This past weekend, I had a fine adventure of cooking.
I'm not exceptionally great at it - I have a decent sense of 'oh fuck this is totally burning' and 'well it looks like that's about done' and 'these would taste pretty okay together.' Once you start throwing around braising and basting and stuffing and fluctuating temperatures, it gets a little too hairy for me.
So I underwent a small challenge when composing the, ahem, high-class menu for my girlfriend's birthday this past weekend.
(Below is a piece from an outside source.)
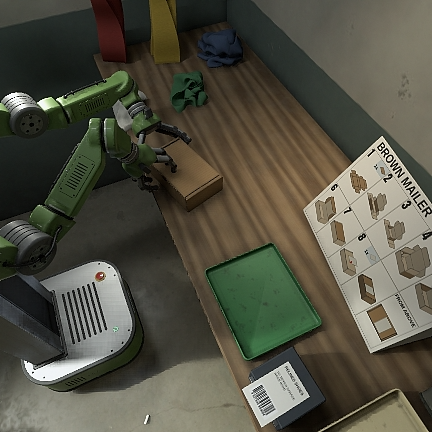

I knew I had to deal with both vegetarian and decidedly non-vegetarian people, so I had to make two entrees - and in fairly large quantities.
Here's what I ended up making:
* roast potatoes
* arugula salad with peaches and blackberries
* vietnamese dipping sauce with steak and romaine
* corn tomato and basil chowder - nytimes link
* baked apples
Some of these were thoroughly stolen. I was planning on doing something more ambitious with the apples, but I didn't end up having time.
The one that is thoroughly my own is the Vietnamese dipping sauce. At least, I think that's its national origin. Here's my take on it:
1/3 cup fish sauce
1/2 cup lemon juice
4-5 large garlic cloves
3 tablespoons sugar
6 hot peppers (your choice of variety - I use chilies, they are rad)
1 head of romaine lettuce
1 1/2 pounds of steak (I usually use sirloin)
1 1/2 cups of rice
Conjure yourself a fair-sized dipping bowl. Pour the fish sauce, lemon juice, and sugar in. Mix thoroughly - taste and make sure you've got some acceptable combination of sour, sweet, and salty going on. Mince the garlic and the peppers and add them to the mix. Make sure that you're not adding too many peppers - that can make this sauce somewhat of a masochistic food otherwise.
Cube the steak and grill it - I usually leave it somewhat rare.
Cook the rice.
De...frock? the lettuce, leaving the leaves intact.
Procure yourself a plate for the steak, a bowl for the rice, and a plate for the lettuce leaves. Wrap steak and rice in lettuce, dip in sauce, eat, repeat. This is probably proportions for 2-3 people.
It's super-awesome, I promise. It's also relatively fast - the longest thing is going to be cooking the rice.